Culture is often an afterthought or something that is not well understood. You can often hear someone speak about team meetings, lunch and learns or other transactional events. Yes, these can be part of how culture is defined but they are not what builds culture and they are not a strategic design for building or supporting culture in the business.
The reason culture is more important in a franchised business is because these franchise partners will want to have some level of independence, rightfully so, but have to be part of the brand the franchisor has launched. How culture is defined, in what level of detail it is and how it is part of the strategy are all essential aspects.
What does defining culture, and what I often refer to as “operationalizing culture” do in a franchise business?
A franchise company is one team working together on parallel goals. They are all working to provide great products and services to the customer. They are rewarded and are measured through the profit generated. This all takes effort, resources and time. A strong culture supports this whereas a negative culture actually takes away from this.
The time spent managing conflict, disengagement and course correcting is time not spent generating more sales and as a result, profit.
Partnerships and working relationships (and franchise systems are both of these) have to start from a position of trust. Trust is the foundation and the base of any relationship and when everything starts from a position of trust, everything is better. Culture supports and builds trust.
How can you possibly operationalize culture?
Think about this for a moment? Operationalizing something means to build a step by step process or to detail how exactly you can do something. Culture is the essence of the brand, it is the shared beliefs and it is the way in which we do things.
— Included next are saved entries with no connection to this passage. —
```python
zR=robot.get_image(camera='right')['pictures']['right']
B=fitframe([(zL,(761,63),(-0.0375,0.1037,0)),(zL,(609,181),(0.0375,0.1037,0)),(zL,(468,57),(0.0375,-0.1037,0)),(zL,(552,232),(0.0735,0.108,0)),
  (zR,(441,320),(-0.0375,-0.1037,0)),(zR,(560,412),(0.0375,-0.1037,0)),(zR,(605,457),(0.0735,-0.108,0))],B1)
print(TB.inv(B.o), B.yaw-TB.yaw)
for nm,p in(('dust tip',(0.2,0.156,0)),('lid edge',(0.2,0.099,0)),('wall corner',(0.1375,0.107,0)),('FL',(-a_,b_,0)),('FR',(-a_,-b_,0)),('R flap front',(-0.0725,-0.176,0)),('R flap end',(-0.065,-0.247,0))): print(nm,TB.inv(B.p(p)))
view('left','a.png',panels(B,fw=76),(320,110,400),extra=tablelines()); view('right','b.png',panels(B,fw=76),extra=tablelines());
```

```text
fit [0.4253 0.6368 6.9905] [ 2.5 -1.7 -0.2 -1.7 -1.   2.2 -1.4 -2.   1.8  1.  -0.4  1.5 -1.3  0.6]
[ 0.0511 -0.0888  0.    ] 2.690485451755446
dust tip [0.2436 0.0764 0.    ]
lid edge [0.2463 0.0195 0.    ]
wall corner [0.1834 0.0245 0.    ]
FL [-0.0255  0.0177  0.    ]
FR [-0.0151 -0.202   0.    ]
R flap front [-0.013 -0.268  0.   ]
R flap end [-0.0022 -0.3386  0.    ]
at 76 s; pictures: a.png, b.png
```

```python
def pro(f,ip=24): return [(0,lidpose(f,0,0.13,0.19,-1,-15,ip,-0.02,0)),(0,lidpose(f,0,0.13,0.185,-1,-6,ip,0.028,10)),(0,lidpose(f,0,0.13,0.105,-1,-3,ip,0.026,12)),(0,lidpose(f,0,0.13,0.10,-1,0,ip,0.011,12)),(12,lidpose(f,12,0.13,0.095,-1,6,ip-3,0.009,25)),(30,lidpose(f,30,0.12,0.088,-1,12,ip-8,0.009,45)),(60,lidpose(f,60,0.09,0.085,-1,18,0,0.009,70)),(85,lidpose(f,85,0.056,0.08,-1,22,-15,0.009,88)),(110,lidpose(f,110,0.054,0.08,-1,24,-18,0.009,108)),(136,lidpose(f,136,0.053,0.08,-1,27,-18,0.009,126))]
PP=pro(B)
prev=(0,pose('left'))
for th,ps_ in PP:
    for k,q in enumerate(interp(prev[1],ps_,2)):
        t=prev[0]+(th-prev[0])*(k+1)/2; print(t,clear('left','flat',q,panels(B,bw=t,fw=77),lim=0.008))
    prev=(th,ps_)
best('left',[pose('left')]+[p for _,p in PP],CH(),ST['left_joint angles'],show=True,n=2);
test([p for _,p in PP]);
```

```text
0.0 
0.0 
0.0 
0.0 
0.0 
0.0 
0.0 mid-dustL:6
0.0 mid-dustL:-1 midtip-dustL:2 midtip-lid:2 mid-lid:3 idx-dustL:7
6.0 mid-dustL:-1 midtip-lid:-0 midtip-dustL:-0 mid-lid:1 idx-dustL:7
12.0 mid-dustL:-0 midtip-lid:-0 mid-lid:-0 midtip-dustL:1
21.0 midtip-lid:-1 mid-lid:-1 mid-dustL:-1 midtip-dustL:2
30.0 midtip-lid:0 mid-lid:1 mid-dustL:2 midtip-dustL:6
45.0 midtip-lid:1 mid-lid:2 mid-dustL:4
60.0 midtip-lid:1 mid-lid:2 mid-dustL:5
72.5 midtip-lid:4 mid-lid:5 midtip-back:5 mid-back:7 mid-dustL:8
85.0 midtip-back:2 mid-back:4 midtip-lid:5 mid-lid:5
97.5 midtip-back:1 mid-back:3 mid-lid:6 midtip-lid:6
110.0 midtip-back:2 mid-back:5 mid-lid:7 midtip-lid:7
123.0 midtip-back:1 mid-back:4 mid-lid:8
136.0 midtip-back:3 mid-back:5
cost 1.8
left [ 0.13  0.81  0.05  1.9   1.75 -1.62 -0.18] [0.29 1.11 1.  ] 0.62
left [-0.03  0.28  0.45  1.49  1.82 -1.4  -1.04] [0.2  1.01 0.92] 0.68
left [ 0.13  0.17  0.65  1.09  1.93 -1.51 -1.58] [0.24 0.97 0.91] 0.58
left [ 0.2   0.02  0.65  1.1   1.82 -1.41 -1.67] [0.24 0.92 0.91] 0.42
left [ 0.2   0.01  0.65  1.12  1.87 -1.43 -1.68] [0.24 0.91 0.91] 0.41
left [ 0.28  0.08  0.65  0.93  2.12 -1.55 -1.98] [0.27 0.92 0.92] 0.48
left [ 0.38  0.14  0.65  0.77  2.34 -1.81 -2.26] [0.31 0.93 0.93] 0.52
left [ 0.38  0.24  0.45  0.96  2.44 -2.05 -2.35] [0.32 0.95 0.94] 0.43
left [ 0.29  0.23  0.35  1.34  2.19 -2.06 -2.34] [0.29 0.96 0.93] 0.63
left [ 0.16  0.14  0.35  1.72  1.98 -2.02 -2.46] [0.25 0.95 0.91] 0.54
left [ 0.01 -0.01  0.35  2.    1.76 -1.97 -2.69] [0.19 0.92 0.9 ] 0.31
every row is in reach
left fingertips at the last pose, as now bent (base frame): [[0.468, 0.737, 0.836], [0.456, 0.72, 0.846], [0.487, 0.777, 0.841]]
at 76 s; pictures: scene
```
To operationalize this, companies need to create step by step detailed expectations that support the way in which we do things.
To demonstrate, I will share one of dozens, if not hundreds, of examples where culture can be operationalized.
If a company culture was to be collaborative, progressive and supportive of one another (as they should be), you can operationalize that in part by ensuring that virtual meetings support this rather than take away from it. In this example, the organization will insist that participants are logged in 3 to 5 minutes before the meeting starts, have their screens on, are in an office or professional home office workspace and, depending on the meeting size, participate a minimum of once during each meeting. This simple but extremely important approach will support team meetings being productive and culture building rather than destructive and culture damaging. Let’s face it, no one likes being in a meeting when they are being ignored (ie. screens are off).
Franchisors and franchisees have parallel but conflicting needs
Franchisors work to ensure their franchisee locations are profitable and successful, which then supports the build of the brand and the contribution provided through royalties which then funds the support and brand growth.
Franchisees work to ensure their location is profitable and successful, which then supports the growth of bottom line profit which they can then reinvest or use to diversify their portfolio.
Both are working in parallel for the same purpose. Both have conflicting needs. However they aren’t really conflicting, they are complimenting needs. Culture is important so that the franchisee understands that part of their role is to ensure profitability of the franchisor. When you build a culture of collaboration and understanding the needs, less friction is experienced.
This simple yet powerful example is easily resolved by operationalizing culture. It is also essential for the success of the brand. Teaching franchisees about how important franchisor profit is and what royalties are used for is part of the recipe for operationalizing culture. In addition, setting up a Franchise Advisory Council (FAC) with the mandate to improve franchisee profitability and franchisor profitability adds to supporting this culturally.
Disengagement is a systemic issue in franchising, but it doesn’t need to be
I will touch on disengagement in franchising but watch for a future article just on this very topic. Disengagement is a major issue in the franchising industry, but not by design, rather by lack of design. If you were to ask any prospective franchisor if they wanted to grow their company by opening up locations and many of which would be owned by disengaged franchise owners, they would unequivocally say no.
Culture is about trying to get people to be engaged. It is about having that as an expectation, it is about measuring engagement (more on this later) and it is about operationalizing it and making it part of your strategy rather than hoping that your team can improve it over time.
During my business and franchise life, I have seen culture that is everything from incredible to somewhat destructive. As a founder, leader or CEO, you control culture and you owe it to yourself and your team to make this a critical part of your strategy.